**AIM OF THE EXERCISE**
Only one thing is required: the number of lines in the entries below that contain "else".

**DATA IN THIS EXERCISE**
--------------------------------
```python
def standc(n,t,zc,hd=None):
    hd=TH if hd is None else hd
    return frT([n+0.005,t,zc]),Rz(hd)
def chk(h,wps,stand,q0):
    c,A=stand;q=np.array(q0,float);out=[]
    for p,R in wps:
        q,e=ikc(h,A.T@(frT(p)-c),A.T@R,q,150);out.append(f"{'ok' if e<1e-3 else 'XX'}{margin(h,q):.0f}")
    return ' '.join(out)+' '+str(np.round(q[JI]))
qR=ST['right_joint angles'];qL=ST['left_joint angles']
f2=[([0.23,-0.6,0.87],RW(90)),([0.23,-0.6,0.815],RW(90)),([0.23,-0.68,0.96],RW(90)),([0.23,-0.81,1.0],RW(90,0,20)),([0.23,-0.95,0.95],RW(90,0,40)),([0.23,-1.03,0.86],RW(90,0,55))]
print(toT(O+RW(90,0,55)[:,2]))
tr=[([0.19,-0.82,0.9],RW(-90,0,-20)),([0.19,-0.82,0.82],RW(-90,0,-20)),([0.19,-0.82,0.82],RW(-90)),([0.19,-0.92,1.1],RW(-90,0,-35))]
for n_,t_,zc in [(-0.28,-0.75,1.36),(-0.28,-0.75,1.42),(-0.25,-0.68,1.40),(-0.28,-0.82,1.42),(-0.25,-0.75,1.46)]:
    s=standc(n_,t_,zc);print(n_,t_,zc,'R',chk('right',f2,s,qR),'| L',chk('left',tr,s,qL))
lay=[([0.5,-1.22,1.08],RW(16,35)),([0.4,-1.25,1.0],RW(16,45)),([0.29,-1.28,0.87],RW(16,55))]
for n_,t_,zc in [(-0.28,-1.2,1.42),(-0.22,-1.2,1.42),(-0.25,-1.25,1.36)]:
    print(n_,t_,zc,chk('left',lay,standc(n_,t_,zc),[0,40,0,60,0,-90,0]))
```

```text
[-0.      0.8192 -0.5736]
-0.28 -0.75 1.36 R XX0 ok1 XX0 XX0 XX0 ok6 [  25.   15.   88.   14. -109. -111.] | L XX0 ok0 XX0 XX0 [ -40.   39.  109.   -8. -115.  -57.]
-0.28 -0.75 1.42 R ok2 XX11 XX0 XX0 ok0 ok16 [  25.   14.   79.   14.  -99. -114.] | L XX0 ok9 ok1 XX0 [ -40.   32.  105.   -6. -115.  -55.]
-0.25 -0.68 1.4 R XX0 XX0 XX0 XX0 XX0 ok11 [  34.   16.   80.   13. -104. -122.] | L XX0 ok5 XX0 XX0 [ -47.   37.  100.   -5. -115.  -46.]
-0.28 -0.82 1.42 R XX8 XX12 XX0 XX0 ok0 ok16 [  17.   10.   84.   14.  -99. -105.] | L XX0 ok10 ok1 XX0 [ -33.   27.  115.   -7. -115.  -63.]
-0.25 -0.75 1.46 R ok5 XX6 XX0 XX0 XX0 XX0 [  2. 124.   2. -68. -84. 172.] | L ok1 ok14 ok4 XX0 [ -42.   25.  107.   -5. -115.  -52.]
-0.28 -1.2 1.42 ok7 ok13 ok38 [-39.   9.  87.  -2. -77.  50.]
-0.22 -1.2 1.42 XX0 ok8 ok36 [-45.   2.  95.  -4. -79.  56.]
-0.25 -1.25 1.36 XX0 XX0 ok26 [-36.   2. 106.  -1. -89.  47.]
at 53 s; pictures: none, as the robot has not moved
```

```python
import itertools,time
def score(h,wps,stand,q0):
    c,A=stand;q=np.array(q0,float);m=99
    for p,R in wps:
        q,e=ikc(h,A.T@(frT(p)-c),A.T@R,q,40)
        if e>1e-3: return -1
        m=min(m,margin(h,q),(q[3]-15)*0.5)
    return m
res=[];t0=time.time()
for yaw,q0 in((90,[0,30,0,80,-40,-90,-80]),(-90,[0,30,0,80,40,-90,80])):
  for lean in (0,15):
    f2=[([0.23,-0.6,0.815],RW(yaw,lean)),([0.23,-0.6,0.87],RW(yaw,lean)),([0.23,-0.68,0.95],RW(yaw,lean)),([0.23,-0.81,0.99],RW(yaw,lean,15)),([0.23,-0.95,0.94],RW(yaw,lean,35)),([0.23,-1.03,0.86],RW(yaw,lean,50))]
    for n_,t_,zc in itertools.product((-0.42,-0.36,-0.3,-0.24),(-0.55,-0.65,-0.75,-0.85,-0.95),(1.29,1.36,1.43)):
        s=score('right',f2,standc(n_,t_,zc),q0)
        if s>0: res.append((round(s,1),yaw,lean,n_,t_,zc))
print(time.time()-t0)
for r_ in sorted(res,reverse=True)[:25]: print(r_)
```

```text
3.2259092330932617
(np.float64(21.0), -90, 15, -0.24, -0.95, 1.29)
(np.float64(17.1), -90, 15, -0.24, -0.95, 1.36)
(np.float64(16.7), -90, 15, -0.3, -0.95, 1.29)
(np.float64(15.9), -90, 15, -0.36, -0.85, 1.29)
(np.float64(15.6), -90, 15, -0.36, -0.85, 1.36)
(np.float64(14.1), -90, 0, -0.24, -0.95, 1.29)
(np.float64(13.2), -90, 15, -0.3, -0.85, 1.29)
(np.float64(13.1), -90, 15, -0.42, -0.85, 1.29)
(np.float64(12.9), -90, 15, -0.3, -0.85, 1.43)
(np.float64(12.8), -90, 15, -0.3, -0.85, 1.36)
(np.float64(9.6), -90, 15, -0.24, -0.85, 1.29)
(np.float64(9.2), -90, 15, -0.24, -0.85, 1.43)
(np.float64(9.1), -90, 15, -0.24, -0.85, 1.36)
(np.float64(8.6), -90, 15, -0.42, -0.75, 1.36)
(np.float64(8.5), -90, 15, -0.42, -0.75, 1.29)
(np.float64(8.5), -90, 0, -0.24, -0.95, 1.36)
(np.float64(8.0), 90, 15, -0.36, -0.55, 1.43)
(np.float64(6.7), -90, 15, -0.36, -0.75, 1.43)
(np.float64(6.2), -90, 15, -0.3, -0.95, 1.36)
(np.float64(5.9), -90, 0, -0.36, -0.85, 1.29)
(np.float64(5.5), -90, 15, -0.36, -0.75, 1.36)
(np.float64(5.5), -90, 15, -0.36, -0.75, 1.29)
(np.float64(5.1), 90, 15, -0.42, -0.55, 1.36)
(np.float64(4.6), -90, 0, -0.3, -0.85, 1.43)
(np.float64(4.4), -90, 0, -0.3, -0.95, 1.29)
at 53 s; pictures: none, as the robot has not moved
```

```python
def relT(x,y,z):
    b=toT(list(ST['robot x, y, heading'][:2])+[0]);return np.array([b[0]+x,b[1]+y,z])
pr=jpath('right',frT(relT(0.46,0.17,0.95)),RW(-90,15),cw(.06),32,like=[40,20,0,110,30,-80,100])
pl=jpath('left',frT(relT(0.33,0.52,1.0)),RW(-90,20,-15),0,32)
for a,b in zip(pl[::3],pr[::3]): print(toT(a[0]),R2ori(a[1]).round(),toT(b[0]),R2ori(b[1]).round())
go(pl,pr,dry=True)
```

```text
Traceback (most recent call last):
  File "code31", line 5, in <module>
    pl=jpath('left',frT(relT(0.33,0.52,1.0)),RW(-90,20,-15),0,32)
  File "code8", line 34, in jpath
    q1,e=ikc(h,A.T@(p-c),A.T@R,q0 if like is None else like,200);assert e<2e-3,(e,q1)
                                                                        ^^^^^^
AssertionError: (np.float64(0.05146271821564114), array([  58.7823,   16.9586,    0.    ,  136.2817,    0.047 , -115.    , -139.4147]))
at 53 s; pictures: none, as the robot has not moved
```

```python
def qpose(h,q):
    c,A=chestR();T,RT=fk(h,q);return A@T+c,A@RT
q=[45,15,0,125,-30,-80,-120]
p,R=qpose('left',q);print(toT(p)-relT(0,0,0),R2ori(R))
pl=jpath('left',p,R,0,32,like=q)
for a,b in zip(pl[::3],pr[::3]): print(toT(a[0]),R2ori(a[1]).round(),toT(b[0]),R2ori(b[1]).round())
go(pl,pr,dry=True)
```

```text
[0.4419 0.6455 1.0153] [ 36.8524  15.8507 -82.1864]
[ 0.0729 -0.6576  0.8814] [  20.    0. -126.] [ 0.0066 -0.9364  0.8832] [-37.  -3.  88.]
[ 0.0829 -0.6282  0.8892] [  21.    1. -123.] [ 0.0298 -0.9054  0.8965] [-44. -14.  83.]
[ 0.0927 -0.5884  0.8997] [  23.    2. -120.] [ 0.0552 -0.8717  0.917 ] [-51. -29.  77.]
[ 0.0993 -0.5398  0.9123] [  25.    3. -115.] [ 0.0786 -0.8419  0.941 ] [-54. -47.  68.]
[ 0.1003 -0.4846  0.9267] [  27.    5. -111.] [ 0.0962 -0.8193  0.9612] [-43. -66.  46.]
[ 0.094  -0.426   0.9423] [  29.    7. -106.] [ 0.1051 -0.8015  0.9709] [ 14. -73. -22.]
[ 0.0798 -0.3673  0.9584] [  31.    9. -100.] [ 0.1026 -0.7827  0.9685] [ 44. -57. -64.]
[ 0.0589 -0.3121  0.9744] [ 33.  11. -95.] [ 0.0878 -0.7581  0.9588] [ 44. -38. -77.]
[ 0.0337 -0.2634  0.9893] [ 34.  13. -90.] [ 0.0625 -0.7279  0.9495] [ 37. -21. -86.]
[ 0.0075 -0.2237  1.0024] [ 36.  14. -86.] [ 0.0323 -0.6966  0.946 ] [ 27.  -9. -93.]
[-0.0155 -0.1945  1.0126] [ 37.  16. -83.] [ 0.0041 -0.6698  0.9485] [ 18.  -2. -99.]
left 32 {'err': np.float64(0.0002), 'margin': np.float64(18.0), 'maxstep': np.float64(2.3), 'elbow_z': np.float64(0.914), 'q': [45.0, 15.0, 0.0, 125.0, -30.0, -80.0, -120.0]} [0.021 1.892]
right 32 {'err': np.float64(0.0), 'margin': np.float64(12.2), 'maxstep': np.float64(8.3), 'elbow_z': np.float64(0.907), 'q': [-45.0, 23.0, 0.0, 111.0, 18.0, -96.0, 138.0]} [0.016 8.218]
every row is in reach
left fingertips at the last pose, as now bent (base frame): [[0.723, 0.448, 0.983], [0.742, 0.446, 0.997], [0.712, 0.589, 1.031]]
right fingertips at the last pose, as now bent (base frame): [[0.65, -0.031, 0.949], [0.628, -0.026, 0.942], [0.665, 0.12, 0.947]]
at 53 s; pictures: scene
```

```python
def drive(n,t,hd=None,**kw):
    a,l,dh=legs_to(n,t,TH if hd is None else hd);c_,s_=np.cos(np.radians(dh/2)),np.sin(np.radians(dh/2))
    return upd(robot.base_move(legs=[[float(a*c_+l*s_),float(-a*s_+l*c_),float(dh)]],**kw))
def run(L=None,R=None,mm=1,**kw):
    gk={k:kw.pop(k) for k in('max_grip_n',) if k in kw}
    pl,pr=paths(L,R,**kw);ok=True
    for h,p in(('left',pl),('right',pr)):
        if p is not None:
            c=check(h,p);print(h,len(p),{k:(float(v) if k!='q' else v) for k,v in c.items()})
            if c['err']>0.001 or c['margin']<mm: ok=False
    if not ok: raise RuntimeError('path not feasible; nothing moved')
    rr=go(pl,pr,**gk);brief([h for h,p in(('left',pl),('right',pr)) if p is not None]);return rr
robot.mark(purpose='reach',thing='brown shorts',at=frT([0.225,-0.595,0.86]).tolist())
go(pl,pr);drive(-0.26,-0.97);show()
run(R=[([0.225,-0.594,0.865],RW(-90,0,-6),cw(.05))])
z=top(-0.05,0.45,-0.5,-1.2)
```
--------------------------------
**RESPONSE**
5